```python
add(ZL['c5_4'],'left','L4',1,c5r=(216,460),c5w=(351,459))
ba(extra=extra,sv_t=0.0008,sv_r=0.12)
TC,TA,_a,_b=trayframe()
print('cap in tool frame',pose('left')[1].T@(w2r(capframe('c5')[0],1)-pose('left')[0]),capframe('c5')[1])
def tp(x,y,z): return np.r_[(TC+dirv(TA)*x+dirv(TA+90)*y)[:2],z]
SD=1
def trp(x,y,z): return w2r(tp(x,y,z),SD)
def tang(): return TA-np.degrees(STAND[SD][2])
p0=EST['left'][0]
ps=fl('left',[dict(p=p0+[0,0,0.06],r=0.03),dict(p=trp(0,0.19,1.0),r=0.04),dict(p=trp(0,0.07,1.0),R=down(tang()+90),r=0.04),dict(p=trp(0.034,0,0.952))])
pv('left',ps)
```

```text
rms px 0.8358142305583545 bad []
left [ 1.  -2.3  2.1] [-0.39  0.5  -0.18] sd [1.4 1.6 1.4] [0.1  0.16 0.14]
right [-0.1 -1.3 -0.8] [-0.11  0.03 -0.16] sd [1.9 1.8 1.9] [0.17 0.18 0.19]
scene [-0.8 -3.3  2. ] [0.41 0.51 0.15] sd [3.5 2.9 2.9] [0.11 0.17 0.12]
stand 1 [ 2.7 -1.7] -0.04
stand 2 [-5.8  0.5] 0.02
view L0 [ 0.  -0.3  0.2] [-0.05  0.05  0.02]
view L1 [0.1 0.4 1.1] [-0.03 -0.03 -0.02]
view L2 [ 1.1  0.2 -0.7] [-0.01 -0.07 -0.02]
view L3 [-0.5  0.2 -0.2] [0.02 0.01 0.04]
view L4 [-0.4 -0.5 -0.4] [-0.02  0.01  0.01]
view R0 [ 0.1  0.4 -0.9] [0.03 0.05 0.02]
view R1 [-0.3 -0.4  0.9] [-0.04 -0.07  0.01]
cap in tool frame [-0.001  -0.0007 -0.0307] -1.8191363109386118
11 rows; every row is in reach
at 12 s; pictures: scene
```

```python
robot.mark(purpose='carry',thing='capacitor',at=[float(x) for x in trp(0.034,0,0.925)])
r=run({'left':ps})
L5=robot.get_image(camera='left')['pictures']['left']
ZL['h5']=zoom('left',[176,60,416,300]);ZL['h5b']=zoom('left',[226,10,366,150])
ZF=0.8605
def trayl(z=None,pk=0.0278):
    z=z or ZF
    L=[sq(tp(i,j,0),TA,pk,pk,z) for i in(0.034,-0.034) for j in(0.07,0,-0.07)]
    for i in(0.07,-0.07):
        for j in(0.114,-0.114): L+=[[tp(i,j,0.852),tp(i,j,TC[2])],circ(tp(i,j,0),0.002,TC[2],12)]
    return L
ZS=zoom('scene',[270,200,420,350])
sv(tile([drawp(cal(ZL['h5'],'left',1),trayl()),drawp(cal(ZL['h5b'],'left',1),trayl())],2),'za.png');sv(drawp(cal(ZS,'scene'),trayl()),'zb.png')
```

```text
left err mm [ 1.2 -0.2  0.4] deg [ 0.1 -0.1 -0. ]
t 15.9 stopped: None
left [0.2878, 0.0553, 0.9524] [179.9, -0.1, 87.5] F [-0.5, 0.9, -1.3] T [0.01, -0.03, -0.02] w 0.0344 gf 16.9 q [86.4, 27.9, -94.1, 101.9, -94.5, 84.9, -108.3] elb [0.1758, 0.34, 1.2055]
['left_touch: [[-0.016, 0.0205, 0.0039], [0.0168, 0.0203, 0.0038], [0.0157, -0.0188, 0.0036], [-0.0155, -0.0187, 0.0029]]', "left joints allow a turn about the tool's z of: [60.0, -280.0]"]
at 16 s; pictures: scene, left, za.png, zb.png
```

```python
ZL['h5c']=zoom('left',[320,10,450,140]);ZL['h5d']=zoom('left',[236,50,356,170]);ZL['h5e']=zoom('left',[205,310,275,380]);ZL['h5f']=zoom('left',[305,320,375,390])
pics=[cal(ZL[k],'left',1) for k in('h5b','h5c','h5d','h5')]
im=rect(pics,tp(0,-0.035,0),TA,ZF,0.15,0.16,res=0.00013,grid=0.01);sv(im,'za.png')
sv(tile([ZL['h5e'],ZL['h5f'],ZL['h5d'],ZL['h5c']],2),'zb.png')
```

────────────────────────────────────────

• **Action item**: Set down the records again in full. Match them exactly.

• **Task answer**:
```python
add(ZL['c5_4'],'left','L4',1,c5r=(216,460),c5w=(351,459))
ba(extra=extra,sv_t=0.0008,sv_r=0.12)
TC,TA,_a,_b=trayframe()
print('cap in tool frame',pose('left')[1].T@(w2r(capframe('c5')[0],1)-pose('left')[0]),capframe('c5')[1])
def tp(x,y,z): return np.r_[(TC+dirv(TA)*x+dirv(TA+90)*y)[:2],z]
SD=1
def trp(x,y,z): return w2r(tp(x,y,z),SD)
def tang(): return TA-np.degrees(STAND[SD][2])
p0=EST['left'][0]
ps=fl('left',[dict(p=p0+[0,0,0.06],r=0.03),dict(p=trp(0,0.19,1.0),r=0.04),dict(p=trp(0,0.07,1.0),R=down(tang()+90),r=0.04),dict(p=trp(0.034,0,0.952))])
pv('left',ps)
```

```text
rms px 0.8358142305583545 bad []
left [ 1.  -2.3  2.1] [-0.39  0.5  -0.18] sd [1.4 1.6 1.4] [0.1  0.16 0.14]
right [-0.1 -1.3 -0.8] [-0.11  0.03 -0.16] sd [1.9 1.8 1.9] [0.17 0.18 0.19]
scene [-0.8 -3.3  2. ] [0.41 0.51 0.15] sd [3.5 2.9 2.9] [0.11 0.17 0.12]
stand 1 [ 2.7 -1.7] -0.04
stand 2 [-5.8  0.5] 0.02
view L0 [ 0.  -0.3  0.2] [-0.05  0.05  0.02]
view L1 [0.1 0.4 1.1] [-0.03 -0.03 -0.02]
view L2 [ 1.1  0.2 -0.7] [-0.01 -0.07 -0.02]
view L3 [-0.5  0.2 -0.2] [0.02 0.01 0.04]
view L4 [-0.4 -0.5 -0.4] [-0.02  0.01  0.01]
view R0 [ 0.1  0.4 -0.9] [0.03 0.05 0.02]
view R1 [-0.3 -0.4  0.9] [-0.04 -0.07  0.01]
cap in tool frame [-0.001  -0.0007 -0.0307] -1.8191363109386118
11 rows; every row is in reach
at 12 s; pictures: scene
```

```python
robot.mark(purpose='carry',thing='capacitor',at=[float(x) for x in trp(0.034,0,0.925)])
r=run({'left':ps})
L5=robot.get_image(camera='left')['pictures']['left']
ZL['h5']=zoom('left',[176,60,416,300]);ZL['h5b']=zoom('left',[226,10,366,150])
ZF=0.8605
def trayl(z=None,pk=0.0278):
    z=z or ZF
    L=[sq(tp(i,j,0),TA,pk,pk,z) for i in(0.034,-0.034) for j in(0.07,0,-0.07)]
    for i in(0.07,-0.07):
        for j in(0.114,-0.114): L+=[[tp(i,j,0.852),tp(i,j,TC[2])],circ(tp(i,j,0),0.002,TC[2],12)]
    return L
ZS=zoom('scene',[270,200,420,350])
sv(tile([drawp(cal(ZL['h5'],'left',1),trayl()),drawp(cal(ZL['h5b'],'left',1),trayl())],2),'za.png');sv(drawp(cal(ZS,'scene'),trayl()),'zb.png')
```

```text
left err mm [ 1.2 -0.2  0.4] deg [ 0.1 -0.1 -0. ]
t 15.9 stopped: None
left [0.2878, 0.0553, 0.9524] [179.9, -0.1, 87.5] F [-0.5, 0.9, -1.3] T [0.01, -0.03, -0.02] w 0.0344 gf 16.9 q [86.4, 27.9, -94.1, 101.9, -94.5, 84.9, -108.3] elb [0.1758, 0.34, 1.2055]
['left_touch: [[-0.016, 0.0205, 0.0039], [0.0168, 0.0203, 0.0038], [0.0157, -0.0188, 0.0036], [-0.0155, -0.0187, 0.0029]]', "left joints allow a turn about the tool's z of: [60.0, -280.0]"]
at 16 s; pictures: scene, left, za.png, zb.png
```

```python
ZL['h5c']=zoom('left',[320,10,450,140]);ZL['h5d']=zoom('left',[236,50,356,170]);ZL['h5e']=zoom('left',[205,310,275,380]);ZL['h5f']=zoom('left',[305,320,375,390])
pics=[cal(ZL[k],'left',1) for k in('h5b','h5c','h5d','h5')]
im=rect(pics,tp(0,-0.035,0),TA,ZF,0.15,0.16,res=0.00013,grid=0.01);sv(im,'za.png')
sv(tile([ZL['h5e'],ZL['h5f'],ZL['h5d'],ZL['h5c']],2),'zb.png')
```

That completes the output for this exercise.